THRU THE BIBLE EXPOSITION

Ezekiel: Effective Ministry To The Spiritually Rebellious

Part XI: God's Condemnation Of False Prophets and Prophetesses

(Ezekiel 13:1-23)

 

I.                 Introduction

A.    People who are highly rebellious against the Lord often hold to an errant view since they have heeded an errant teacher.  This situation naturally leads to God's dealing in judgment with the errant teacher.

B.     Ezekiel 13:1-23 presents God's message of condemnation of Israel's false prophets and prophetesses, showing that He holds false teachers of either gender equally and highly accountable for misleading others into error and its eventual consequence of sin.  We thus view this passage for our instruction and edification:

II.              God's Condemnation Of False Prophets And Prophetesses, Ezekiel 13:1-23.

A.    God condemned the false prophets for harming His people by misplacing their hope, Ezekiel 13:1-16:

1.      The Lord had Ezekiel prophesy against Israel's false prophets who taught their own ideas, Ezek. 13:1-2.
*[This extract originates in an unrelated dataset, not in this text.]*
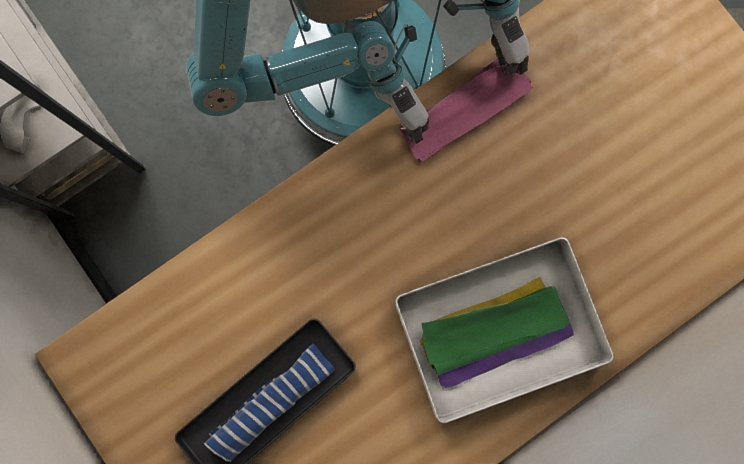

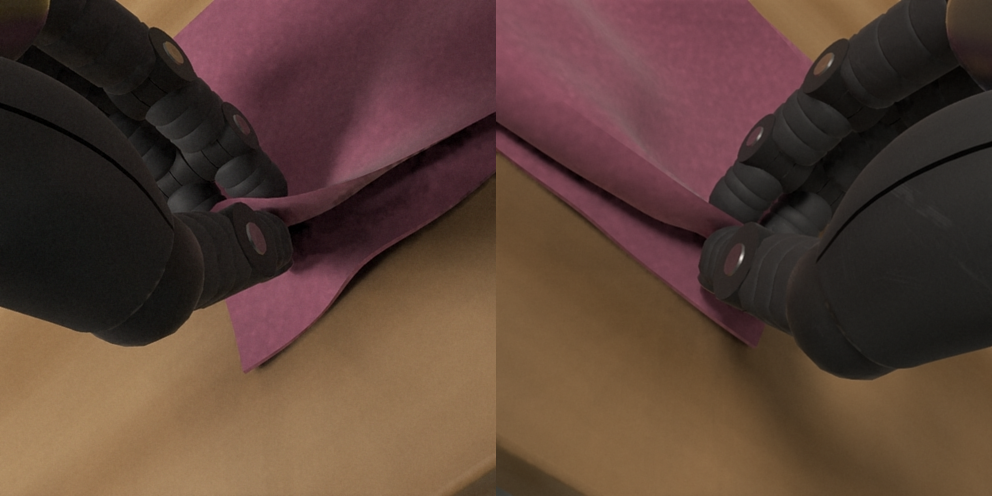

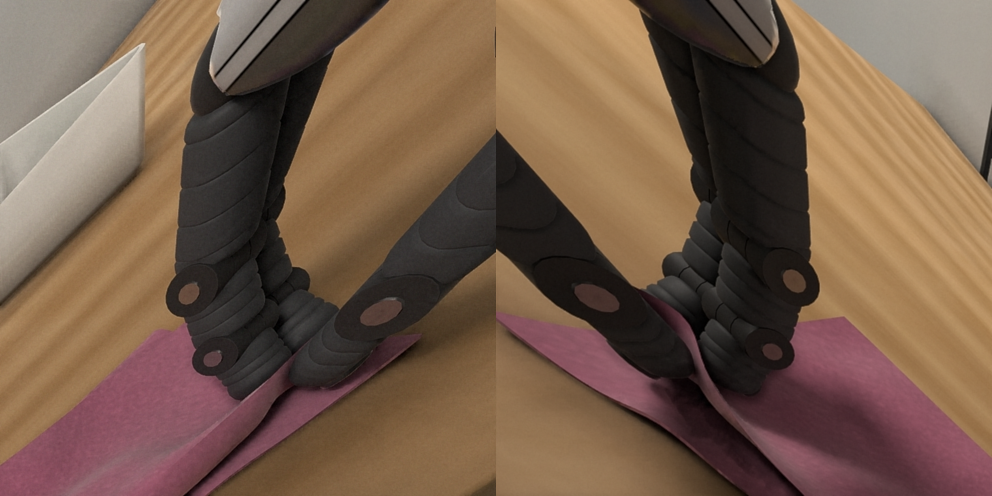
2.      Ezekiel was to announce a woe of judgment against these false prophets because their words were not only false, but because they misled people to their harm like foxes who dwelt among ruins, Ezekiel 13:3-4; Bible Know. Com., O. T., p. 1251.  "Just as foxes consider ruins to be a perfectly acceptable 'home,' so also the false prophets were able to flourish in a crumbling society," taking advantage of the social decline for personal gain through feeding on the fears and anxieties of people in such a time, Ibid.

3.      Israel's moral walls were about to collapse, but the prophets did nothing to help repair these moral walls so that the society might stand in the day of God's judgment, Ezekiel 13:5 ESV; Ibid.

4.      These prophets claimed to speak the Word of the Lord when they had only seen false visions and used lying divinations in deceiving their naive hearers, Ezekiel 13:6-7.

5.      Accordingly, the Lord was against these false prophets, and they would no longer be included in positions of influence that they then enjoyed once their prophecies had proved to be false, Ezekiel 13:8-9.

6.      These prophets had specifically misled God's people by declaring that there would be peace when there was no peace, but destruction due to judgment on sin, Ezekiel 13:10a.  The prophets' false ministries were like a "flimsy wall covered with whitewash" that covered over the deficiencies in the moral fabric of the society instead of calling the people to repent, Ezekiel 13:10b; Ibid.

7.      Accordingly, in judgment, these prophets would be blamed when their wall collapsed, when God figuratively destroyed it with rain, hailstones and violent winds of the Babylonian invasion, and the people would ask these false prophets where was the whitewash of their prophecies of peace when Jerusalem had been destroyed, Ezekiel 13:11-12; Ibid., p .1251-1252.

8.      With the fall of their false prophecies, these false prophets themselves would also be slain, and they would know that the Lord was God, Ezekiel 13:13-16.

B.     God also condemned the false prophetesses for harming His people by misplacing their hope, Ezek. 13:17-23:

1.      Ezekiel was called of God to prophecy against the false prophetesses who gave their own messages just like the false prophets had given their own messages, Ezekiel 13:17.

2.      God had Ezekiel critique these women who sewed magic charms on their wrists and made veils for their heads to put spells on people for better or for worse opposite what was just all to earn a few handfuls of barley and scraps of bread, Ezekiel 13:18-19; Ibid., p. 1252.  In an era where uncertainty and turmoil existed, such "frauds and charlatans" tended to "prey on the fears of the gullible" in society, Ibid.

3.      The Lord had Ezekiel declare His opposition to these prophetesses, claiming He would tear their charms from their wrists and their veils from their heads, delivering His people from their false manipulations that disheartened the upright and encouraged the wicked for the sake of material gain, Ezekiel 13:20-22.

4.      The prophetesses would no longer see false visions or practice divination, but God would deliver His people from their lying influence, and the prophetesses would know that He was the Lord, Ezekiel 13:23.

 

Lesson: Since the false prophets and prophetesses misled God's people unto errant thinking and living, the Lord would severely punish them, delivering His people from respecting their ministries and from their false influence.

 

Application: (1) If we teach others, may we be sure we teach God's truth and not some man-made view that only misleads others to their spiritual harm.  (2) May we check all teaching we hear with God's written Word.  (3) If a teaching discourages the righteous or delights the wicked, it is likely errant (Ezekiel 13:22) and MUST be checked.